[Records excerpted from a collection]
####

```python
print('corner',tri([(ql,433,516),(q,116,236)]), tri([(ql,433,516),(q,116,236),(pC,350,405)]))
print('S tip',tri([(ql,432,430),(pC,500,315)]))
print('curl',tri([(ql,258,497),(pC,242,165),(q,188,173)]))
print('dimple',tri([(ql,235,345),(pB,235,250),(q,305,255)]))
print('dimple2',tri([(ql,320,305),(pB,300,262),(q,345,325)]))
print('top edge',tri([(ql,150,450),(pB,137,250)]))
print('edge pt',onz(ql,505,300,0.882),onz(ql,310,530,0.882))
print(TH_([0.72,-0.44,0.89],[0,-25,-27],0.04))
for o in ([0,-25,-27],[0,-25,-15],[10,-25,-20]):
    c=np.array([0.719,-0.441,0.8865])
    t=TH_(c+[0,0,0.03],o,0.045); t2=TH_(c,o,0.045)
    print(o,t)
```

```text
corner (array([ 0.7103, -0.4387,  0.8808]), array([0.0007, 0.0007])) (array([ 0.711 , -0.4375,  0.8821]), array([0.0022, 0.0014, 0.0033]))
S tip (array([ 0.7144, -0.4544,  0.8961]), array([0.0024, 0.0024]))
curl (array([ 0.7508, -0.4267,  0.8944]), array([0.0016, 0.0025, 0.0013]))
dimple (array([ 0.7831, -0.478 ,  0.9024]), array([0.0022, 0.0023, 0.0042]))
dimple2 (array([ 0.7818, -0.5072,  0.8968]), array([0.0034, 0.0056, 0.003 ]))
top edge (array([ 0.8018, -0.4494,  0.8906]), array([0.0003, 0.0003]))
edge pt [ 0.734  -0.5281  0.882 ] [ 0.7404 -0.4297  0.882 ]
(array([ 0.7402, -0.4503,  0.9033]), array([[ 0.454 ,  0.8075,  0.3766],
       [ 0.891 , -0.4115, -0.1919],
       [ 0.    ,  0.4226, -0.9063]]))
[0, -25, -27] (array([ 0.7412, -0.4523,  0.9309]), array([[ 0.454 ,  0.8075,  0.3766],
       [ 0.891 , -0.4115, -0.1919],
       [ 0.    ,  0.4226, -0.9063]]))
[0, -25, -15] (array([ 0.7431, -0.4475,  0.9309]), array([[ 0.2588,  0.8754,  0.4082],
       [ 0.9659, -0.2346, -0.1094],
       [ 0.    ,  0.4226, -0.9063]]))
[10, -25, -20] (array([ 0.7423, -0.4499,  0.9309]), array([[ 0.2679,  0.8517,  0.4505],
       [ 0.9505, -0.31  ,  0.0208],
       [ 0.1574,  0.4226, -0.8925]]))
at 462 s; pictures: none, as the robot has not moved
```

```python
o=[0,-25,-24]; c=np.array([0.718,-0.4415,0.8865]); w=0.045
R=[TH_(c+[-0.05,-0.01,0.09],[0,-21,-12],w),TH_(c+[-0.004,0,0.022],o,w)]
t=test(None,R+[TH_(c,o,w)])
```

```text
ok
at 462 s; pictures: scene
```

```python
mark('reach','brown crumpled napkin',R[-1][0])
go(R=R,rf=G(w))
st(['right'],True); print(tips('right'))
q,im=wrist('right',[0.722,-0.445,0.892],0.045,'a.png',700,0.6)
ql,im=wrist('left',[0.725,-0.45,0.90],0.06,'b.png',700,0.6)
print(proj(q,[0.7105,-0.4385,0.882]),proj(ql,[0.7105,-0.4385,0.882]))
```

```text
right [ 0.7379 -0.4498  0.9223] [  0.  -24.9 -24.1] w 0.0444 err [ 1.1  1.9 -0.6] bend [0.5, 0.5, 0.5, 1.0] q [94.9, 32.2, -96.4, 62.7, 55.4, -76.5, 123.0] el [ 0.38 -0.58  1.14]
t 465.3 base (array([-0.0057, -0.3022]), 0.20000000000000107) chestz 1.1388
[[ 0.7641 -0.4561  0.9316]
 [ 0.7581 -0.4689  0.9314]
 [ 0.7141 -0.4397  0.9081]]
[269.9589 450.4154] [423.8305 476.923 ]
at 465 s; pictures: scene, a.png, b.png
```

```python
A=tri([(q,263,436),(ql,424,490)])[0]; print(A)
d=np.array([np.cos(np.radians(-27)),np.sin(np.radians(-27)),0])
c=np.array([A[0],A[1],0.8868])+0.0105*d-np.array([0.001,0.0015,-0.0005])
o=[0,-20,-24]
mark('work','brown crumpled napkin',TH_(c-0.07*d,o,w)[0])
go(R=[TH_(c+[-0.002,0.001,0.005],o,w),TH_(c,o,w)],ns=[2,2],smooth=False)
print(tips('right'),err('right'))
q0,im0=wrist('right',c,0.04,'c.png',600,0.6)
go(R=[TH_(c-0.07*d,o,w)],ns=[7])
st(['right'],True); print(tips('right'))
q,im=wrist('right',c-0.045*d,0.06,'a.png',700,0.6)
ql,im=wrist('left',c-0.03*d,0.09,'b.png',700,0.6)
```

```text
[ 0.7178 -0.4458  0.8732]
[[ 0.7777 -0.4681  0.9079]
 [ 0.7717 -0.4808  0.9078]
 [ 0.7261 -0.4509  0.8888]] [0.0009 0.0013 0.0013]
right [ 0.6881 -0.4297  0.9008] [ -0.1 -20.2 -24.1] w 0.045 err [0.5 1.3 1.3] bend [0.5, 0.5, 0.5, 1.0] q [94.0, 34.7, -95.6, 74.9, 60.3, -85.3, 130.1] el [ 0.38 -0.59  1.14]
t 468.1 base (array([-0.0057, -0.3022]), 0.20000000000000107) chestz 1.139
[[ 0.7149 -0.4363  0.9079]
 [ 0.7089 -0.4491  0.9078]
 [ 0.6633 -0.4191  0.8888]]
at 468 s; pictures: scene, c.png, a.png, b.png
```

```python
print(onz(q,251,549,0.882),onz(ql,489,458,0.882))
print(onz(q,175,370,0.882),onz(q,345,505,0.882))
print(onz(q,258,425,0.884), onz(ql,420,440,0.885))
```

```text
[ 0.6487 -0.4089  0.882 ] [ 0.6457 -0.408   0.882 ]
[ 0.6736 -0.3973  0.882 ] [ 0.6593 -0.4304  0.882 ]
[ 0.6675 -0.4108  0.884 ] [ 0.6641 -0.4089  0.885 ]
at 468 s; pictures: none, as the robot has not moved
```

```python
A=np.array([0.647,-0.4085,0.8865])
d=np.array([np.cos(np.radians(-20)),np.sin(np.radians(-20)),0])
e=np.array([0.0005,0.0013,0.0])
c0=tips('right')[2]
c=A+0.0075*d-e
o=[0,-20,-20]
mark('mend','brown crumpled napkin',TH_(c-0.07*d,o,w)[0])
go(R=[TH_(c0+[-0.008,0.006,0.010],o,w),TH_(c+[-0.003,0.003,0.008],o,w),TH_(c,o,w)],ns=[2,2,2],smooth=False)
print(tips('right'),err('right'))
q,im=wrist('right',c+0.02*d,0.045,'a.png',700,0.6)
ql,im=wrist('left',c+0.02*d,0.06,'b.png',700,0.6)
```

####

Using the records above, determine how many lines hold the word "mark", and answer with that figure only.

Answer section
3